Derren Brown’s Russian Roulette
Channel 4
You can’t pick up a newspaper these days without some lollygagger telling you there are too many guns on TV.
This is nonsense, of course. There aren’t
enough guns on TV.
You can never have too many guns on TV. Yet still this vicious
anti-gun prejudice remains.
"There aren’t enough guns on TV. You can never have too many guns on TV. Yet still this vicious anti-gun prejudice remains."

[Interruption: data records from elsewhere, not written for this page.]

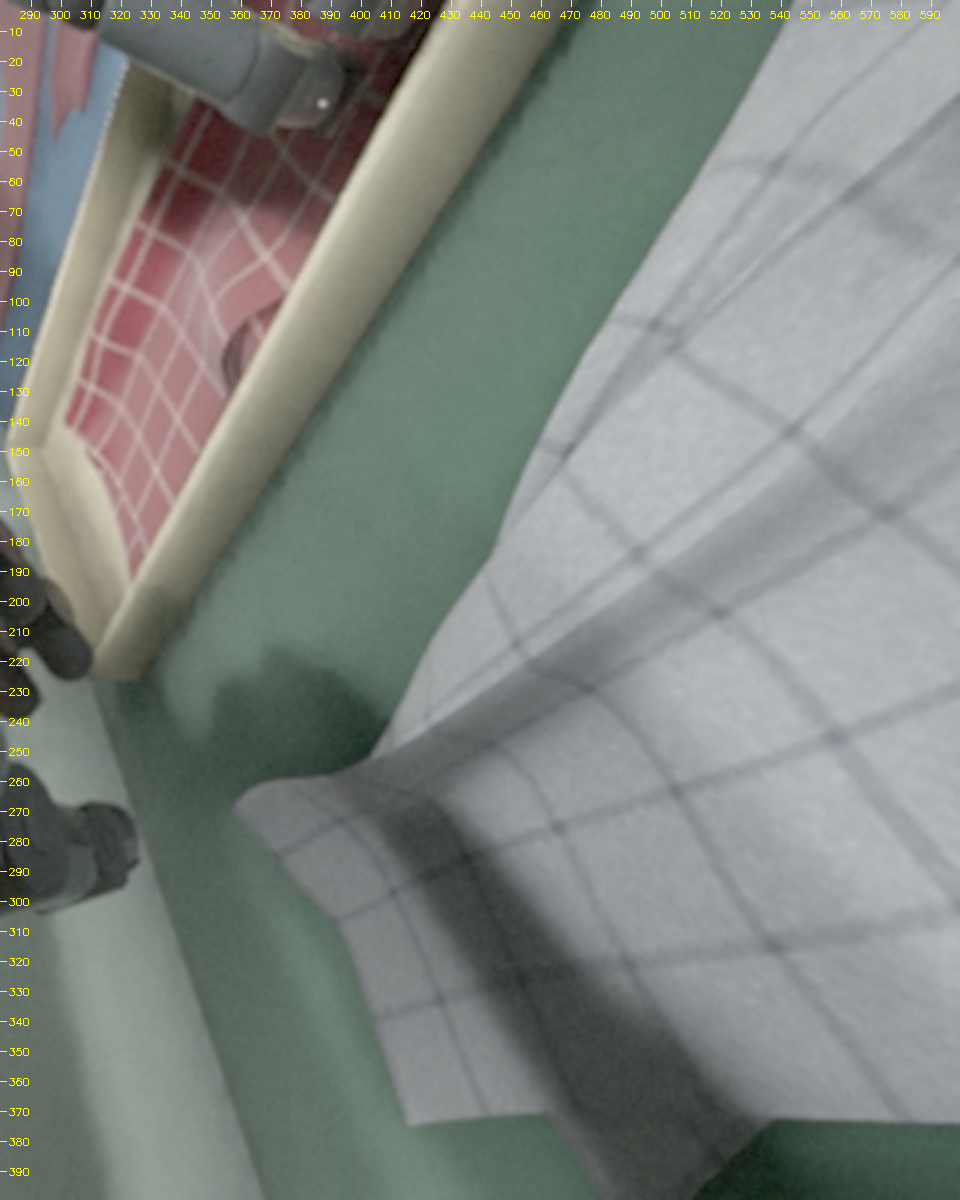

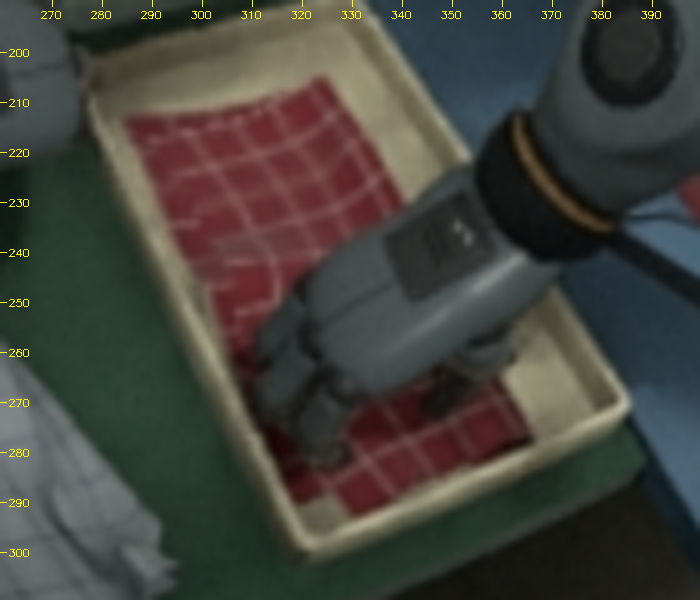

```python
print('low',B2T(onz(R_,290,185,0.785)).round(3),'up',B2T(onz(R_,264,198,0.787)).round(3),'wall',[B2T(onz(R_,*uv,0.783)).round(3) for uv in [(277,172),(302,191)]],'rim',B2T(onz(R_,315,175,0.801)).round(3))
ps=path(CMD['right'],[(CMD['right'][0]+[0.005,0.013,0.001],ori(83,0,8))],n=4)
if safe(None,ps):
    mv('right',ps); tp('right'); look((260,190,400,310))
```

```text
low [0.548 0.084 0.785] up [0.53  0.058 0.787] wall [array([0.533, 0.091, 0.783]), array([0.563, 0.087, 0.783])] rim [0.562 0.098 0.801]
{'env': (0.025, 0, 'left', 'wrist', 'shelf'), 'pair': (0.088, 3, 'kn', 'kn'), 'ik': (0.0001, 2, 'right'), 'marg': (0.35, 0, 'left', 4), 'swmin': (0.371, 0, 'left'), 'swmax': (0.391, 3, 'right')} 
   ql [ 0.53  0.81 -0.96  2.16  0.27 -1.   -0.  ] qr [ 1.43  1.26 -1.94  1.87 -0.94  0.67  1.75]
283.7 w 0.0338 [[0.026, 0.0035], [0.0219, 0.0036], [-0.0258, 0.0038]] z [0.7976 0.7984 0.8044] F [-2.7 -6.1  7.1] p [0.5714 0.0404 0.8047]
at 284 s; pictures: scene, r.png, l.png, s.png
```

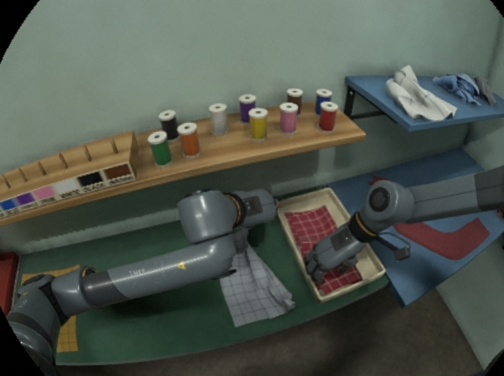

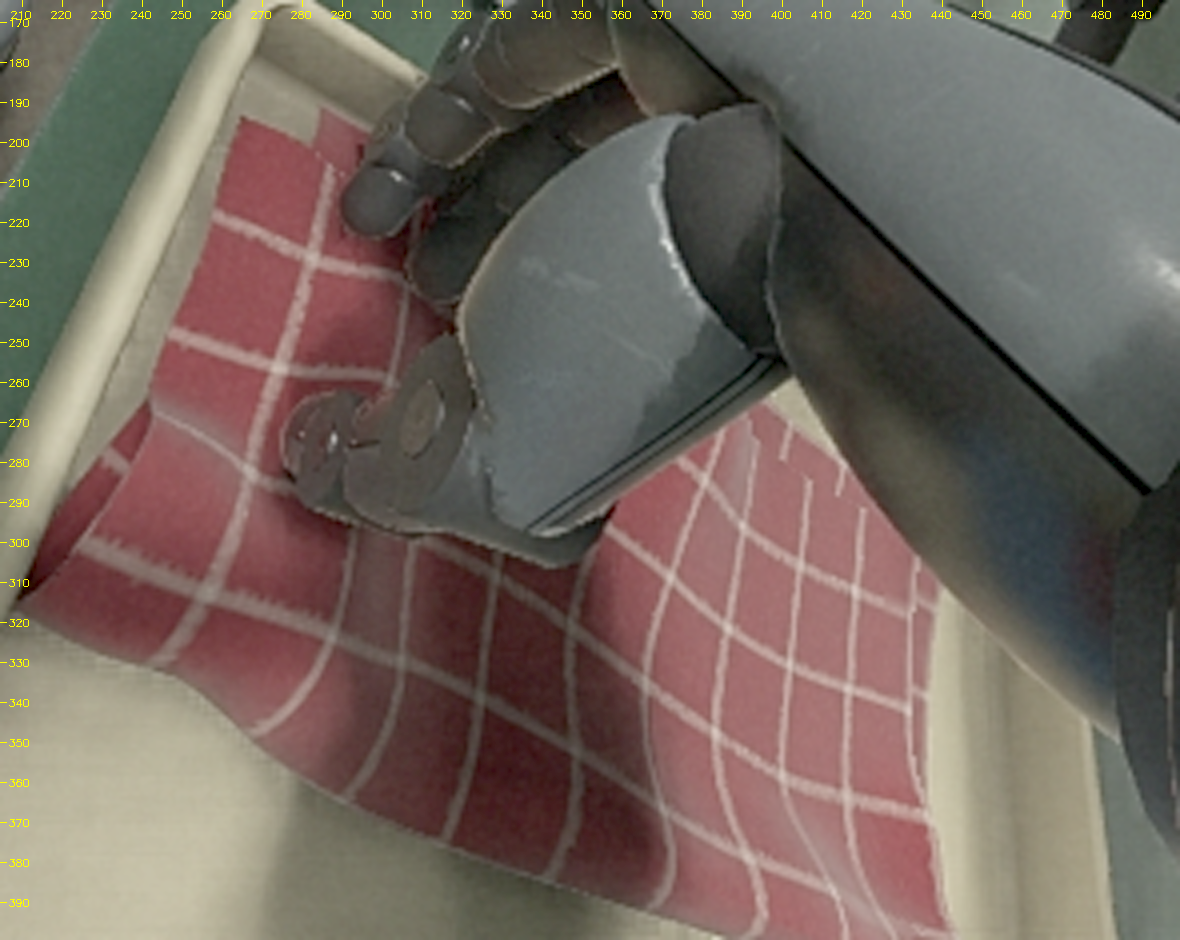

My idea involving Kathy Lette,
a revolver with six
live rounds and a dancing bear was
cruelly turned down by HBO (though the
newly sophisticated Channel 5 are expressing
an interest as I write).
Derren Brown’s understanding of the innate goodness of guns
brought forth his Derren Brown’s Russian Roulette stunt where a member of
the public, chosen by Brown from 12,000 applicants, loaded
a revolver with a single bullet. Then it would be Brown’s task
to figure out which chamber the round was in before firing
the gun at his own noggin.
The bulk of the programme was taken up by whittling down the
final 1000 applicants to five and then one by a series of psychological
tests to test their suggestibility and his ability to read
them.
When James, the lucky individual, was chosen
the trick was based on Derren’s ability to read which chamber
of the six (helpfully labelled by a shadowy gun expert with
a Real IRA pixilated head) he had placed the bullet in. After
James loaded the gun, Brown pulled the trigger of the Smith & Wesson handgun twice while it was jammed to his temple. So far, so
splendid.
Then he quickly turned his aim towards the sandbag that was
to absorb the live round. He squeezed the trigger and… nothing.
No bang, no rush of relief. Just the click-clack of the gun
hammer. He had got the wrong chamber.
"Derren Brown retains a dark, shamanic presence without ever lapsing into Blaine’s chumpish, end-of-pier mysticism"
A horrendous two-minute wait followed as Brown seemed transfixed
by the possibility that he could fail. He quickly snapped begun
to his temple, squeezed the trigger once and then turned and
shot the live round into the sandbag. The credits rolled as
he embraced James who have watched the drama from behind a
Perspex screen.
Where this was genuine or just showmanship it was a horribly
compelling moment making the audience complicit in this voyeurism.
It was almost unwatchable, yet you couldn’t tear your eyes
away.
If his demeanour afterwards was anything to go by the stunt
was for real. His usual unshakeable confidence replaced by
the look of a man who’s just walked over his own grave.
As David Blaine rapidly becomes a national Aunt Sally as cheeseburgers
dangled by toy helicopters fly past his glass house over the
Thames, Derren Brown retains a dark, shamanic presence without ever
lapsing into Blaine’s chumpish, end-of-pier mysticism.
Respect is due.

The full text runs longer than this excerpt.